Friday, April 12, 2013

Decisions Saudi Arabia threatens the last bastions of the dollar in Egypt

The decision by Saudi Arabia on Thursday, deporting about 150 Egyptians from Jeddah to Cairo, reiterated concerns about the lack of implementation deadline approved by the Saudi crown prince to adjust the positions of foreign labor of others that comply with the new law, before taking any legal action against them.
The Egyptian consulate in Jeddah has announced yesterday that it is intensifying its efforts to deport Egyptian violators of residency laws, and visit visas, and work in the jurisdiction of the consulate, consulate confirmed that the number of violators of the laws and due to be deported in Jeddah reached 150 people.
Saudi Arabia rectify the situation
And launched Arabia start of April to crack down on foreign labor unlicensed has, with the introduction of a new amendment in the Labour Law stipulates that covers national employment rate of 10% of the functions of the state, and gave a deadline for the government sectors and civil to March 27 to apply.
The Saudi government's decision came after a Saudi official statistics showed that about 12% of its citizens out of work, plan to announce the Kingdom includes 50 thousand workers per month, according to the new law.
The new law prohibits the practice of any foreign worker sponsor system to work for non-sponsor, even though many of the workers say Alcaflan Saudis have taken bail them where trade are paid under an annual remuneration of workers who sponsors.
The Saudi Arabia during the past few days to deport thousands of workers right-wing, claiming they are illegally in the country, has outraged citizens Yemen who have demonstration major to denounce the action Saudi especially with the presence of political and economic crisis in the country following the ousting of its former president Ali Abdullah Saleh.
India also announced it was in current negotiations with the Saudi authorities, following news deport violators workers, where the new law threatens to deport a million Indians who work in the Kingdom, out of about two million and 500 thousand Indians to the Kingdom.

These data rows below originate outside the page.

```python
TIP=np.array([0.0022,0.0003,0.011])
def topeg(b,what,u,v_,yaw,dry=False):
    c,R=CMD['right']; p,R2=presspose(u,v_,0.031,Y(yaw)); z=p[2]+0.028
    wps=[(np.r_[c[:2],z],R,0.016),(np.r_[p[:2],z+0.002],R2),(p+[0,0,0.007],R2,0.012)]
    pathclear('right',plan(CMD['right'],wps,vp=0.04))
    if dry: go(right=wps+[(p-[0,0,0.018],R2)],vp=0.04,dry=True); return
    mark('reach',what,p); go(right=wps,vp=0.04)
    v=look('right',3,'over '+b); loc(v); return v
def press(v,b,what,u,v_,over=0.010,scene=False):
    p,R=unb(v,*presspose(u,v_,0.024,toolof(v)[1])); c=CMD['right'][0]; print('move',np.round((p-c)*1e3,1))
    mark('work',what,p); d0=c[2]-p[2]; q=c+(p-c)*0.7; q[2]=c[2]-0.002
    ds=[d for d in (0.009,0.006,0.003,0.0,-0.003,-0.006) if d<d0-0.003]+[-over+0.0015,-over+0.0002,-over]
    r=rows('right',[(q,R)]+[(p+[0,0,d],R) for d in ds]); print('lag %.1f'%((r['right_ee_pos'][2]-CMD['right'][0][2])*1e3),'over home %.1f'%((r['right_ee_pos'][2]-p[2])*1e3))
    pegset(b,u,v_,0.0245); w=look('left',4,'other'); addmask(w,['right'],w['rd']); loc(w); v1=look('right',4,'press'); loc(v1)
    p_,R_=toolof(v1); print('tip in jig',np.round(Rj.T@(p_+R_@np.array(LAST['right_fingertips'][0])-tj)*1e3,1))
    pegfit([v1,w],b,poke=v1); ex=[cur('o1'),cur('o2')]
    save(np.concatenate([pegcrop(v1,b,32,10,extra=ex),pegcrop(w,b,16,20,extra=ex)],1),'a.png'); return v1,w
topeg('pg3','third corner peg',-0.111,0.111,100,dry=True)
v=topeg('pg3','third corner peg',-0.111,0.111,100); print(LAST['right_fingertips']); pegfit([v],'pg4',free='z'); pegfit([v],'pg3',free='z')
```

A major artery of the economy
Working in Saudi Arabia about 7 million foreign workers, mostly in manual jobs and simple craft, while indicating some unofficial figures there are about two million Egyptians in Saudi Arabia, but still the number of Egyptians in conflict with the new amendment Saudi labor law is not accurately known.
The Egyptians in Saudi Arabia about 50% of the total number of Egyptians working abroad, and who contribute directly to pump hard currency to Egypt through remittances to their relatives.
A report issued by the Central Bank of Egypt to the rise in the total remittances from Egyptians abroad during 2012 to 19.55 billion dollars, an increase of about $ 4 billion total remittances in 2011.
The remittances from Egyptians abroad only source of foreign income which has not declined since the revolution of January 25, recording a high level during 2011 and 2012.
The recent report of the World Bank, on migration and remittances in the world, has shown that remittances from Egyptians abroad to Cairo, ranked sixth in the world, in 2012.
It is known that the sources of foreign currency in Egypt is to tourism, exports, and foreign investment, and the Suez Canal, as well as remittances from Egyptians living abroad.
Following the revolution fell tourism revenues significantly with the continued deterioration of the security situation in the country, and the absence of political polarization, also fell foreign direct investment, noting the central bank said net foreign direct investment has declined during the first quarter of fiscal year 2012-2013, to reach 108.1 million, by the end of September 2012 dropped by 94.2% from the previous quarter, and a decline of 75.4% from the comparative period of fiscal year 2011 - 2012.
As Suez Canal revenues dropped during 2012, to reach about 5.1 billion dollars, down 1.7%.
A serious economic impact
The decision raises the Kingdom deporting violators, and the non-implementation of the decision to give them more time to try to correct their legal status, fears deportation of a large number of Egyptians in the Kingdom to Egypt, which will have a serious economic impact.
On one side, you will lose Egypt is part of the dollar remittances that they receive during the past few years, and that was an important factor in saving foreign exchange reserves and balance of payments, during 2011 and 2012.
As remittances was one of the economic effects that contribute to determine the exchange rate of the dollar in the Egyptian market, and is working to balance the demand and supply of the U.S. currency, which could threaten the biggest rise in the dollar if decline such transfers in the future.
The returnees will enter the Kingdom of Saudi Arabia to the unemployment queue in Egypt, which reached the end of 2012 about 12% of the labor force, compared with 8.9% in 2011.